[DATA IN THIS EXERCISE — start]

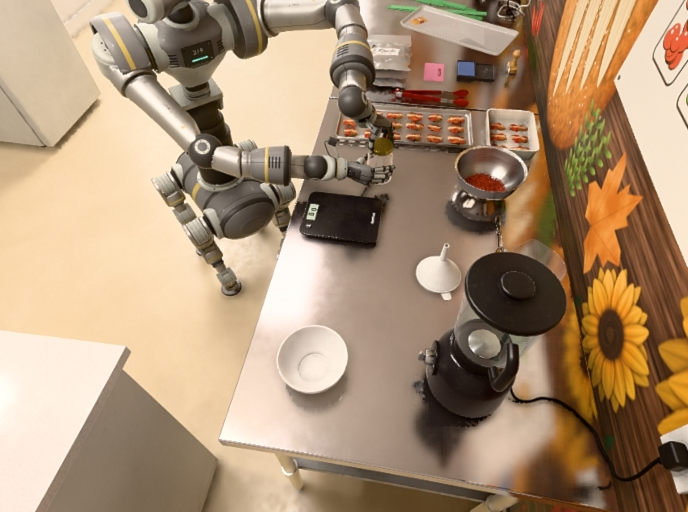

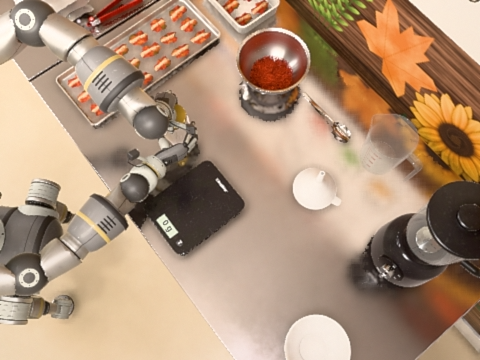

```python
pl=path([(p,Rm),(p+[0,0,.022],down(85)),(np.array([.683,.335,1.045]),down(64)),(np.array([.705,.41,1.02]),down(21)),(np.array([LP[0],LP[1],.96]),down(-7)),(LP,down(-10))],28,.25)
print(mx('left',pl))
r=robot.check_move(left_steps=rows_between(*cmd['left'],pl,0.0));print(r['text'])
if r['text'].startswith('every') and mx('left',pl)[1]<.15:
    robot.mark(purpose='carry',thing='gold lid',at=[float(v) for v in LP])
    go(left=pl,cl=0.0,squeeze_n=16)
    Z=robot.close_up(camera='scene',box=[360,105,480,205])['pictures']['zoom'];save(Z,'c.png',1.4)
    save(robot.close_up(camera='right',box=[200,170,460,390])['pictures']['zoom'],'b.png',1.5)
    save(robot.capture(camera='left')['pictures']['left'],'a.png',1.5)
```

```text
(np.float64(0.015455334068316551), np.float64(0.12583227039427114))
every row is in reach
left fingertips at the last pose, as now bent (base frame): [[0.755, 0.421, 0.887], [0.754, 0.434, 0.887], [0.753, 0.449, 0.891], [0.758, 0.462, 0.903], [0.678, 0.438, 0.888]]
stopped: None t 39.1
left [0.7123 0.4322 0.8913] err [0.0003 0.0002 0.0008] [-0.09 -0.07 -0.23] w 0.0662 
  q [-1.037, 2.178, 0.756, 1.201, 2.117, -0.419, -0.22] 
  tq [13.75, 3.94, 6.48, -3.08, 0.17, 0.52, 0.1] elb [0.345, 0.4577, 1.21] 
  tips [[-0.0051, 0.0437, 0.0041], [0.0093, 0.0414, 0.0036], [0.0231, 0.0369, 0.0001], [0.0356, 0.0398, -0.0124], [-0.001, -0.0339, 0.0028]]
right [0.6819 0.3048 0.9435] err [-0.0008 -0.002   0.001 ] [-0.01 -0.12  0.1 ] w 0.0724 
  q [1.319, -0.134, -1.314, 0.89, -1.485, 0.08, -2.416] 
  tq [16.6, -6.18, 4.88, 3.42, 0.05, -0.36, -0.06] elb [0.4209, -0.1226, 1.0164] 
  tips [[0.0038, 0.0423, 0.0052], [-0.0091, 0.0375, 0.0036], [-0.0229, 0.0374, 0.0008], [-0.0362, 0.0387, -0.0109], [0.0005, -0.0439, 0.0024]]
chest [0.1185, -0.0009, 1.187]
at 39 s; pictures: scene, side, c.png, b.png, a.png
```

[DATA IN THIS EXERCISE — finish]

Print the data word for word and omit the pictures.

```python
pl=path([(p,Rm),(p+[0,0,.022],down(85)),(np.array([.683,.335,1.045]),down(64)),(np.array([.705,.41,1.02]),down(21)),(np.array([LP[0],LP[1],.96]),down(-7)),(LP,down(-10))],28,.25)
print(mx('left',pl))
r=robot.check_move(left_steps=rows_between(*cmd['left'],pl,0.0));print(r['text'])
if r['text'].startswith('every') and mx('left',pl)[1]<.15:
    robot.mark(purpose='carry',thing='gold lid',at=[float(v) for v in LP])
    go(left=pl,cl=0.0,squeeze_n=16)
    Z=robot.close_up(camera='scene',box=[360,105,480,205])['pictures']['zoom'];save(Z,'c.png',1.4)
    save(robot.close_up(camera='right',box=[200,170,460,390])['pictures']['zoom'],'b.png',1.5)
    save(robot.capture(camera='left')['pictures']['left'],'a.png',1.5)
```

```text
(np.float64(0.015455334068316551), np.float64(0.12583227039427114))
every row is in reach
left fingertips at the last pose, as now bent (base frame): [[0.755, 0.421, 0.887], [0.754, 0.434, 0.887], [0.753, 0.449, 0.891], [0.758, 0.462, 0.903], [0.678, 0.438, 0.888]]
stopped: None t 39.1
left [0.7123 0.4322 0.8913] err [0.0003 0.0002 0.0008] [-0.09 -0.07 -0.23] w 0.0662 
  q [-1.037, 2.178, 0.756, 1.201, 2.117, -0.419, -0.22] 
  tq [13.75, 3.94, 6.48, -3.08, 0.17, 0.52, 0.1] elb [0.345, 0.4577, 1.21] 
  tips [[-0.0051, 0.0437, 0.0041], [0.0093, 0.0414, 0.0036], [0.0231, 0.0369, 0.0001], [0.0356, 0.0398, -0.0124], [-0.001, -0.0339, 0.0028]]
right [0.6819 0.3048 0.9435] err [-0.0008 -0.002   0.001 ] [-0.01 -0.12  0.1 ] w 0.0724 
  q [1.319, -0.134, -1.314, 0.89, -1.485, 0.08, -2.416] 
  tq [16.6, -6.18, 4.88, 3.42, 0.05, -0.36, -0.06] elb [0.4209, -0.1226, 1.0164] 
  tips [[0.0038, 0.0423, 0.0052], [-0.0091, 0.0375, 0.0036], [-0.0229, 0.0374, 0.0008], [-0.0362, 0.0387, -0.0109], [0.0005, -0.0439, 0.0024]]
chest [0.1185, -0.0009, 1.187]
at 39 s; pictures: scene, side, c.png, b.png, a.png
```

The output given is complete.